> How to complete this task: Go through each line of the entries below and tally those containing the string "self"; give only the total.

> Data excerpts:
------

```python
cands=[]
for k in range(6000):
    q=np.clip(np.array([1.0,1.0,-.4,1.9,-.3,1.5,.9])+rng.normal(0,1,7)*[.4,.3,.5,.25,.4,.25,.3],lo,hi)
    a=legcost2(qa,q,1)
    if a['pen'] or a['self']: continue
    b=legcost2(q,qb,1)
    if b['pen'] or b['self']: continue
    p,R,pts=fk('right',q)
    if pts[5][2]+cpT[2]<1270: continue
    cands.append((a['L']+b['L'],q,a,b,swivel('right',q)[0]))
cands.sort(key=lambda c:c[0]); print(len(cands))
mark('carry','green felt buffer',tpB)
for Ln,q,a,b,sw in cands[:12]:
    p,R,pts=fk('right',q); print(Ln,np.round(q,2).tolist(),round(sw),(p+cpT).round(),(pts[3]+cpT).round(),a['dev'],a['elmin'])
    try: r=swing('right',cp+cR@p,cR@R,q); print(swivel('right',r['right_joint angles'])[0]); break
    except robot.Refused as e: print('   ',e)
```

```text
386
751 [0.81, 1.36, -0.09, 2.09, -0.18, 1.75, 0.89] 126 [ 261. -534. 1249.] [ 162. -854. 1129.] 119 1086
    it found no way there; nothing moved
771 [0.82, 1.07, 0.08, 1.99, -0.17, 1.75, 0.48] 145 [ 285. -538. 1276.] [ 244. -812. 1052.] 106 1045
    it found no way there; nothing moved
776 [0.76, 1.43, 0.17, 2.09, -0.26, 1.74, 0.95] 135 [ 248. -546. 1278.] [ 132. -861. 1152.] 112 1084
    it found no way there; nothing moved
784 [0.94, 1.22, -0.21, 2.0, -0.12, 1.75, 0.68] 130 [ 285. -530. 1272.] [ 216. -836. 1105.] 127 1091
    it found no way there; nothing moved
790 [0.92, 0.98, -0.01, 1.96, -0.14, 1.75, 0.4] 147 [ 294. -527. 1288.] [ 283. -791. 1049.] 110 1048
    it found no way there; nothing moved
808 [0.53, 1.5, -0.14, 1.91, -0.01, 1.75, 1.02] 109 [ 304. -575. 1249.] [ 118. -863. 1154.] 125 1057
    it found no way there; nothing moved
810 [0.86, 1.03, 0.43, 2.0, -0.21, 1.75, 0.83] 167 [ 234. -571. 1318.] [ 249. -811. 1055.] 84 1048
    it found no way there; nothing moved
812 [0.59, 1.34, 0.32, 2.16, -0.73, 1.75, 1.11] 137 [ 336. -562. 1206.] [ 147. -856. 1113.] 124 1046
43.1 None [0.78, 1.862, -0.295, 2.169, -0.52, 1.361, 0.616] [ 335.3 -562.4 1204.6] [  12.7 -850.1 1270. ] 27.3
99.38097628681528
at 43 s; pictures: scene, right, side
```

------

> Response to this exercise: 2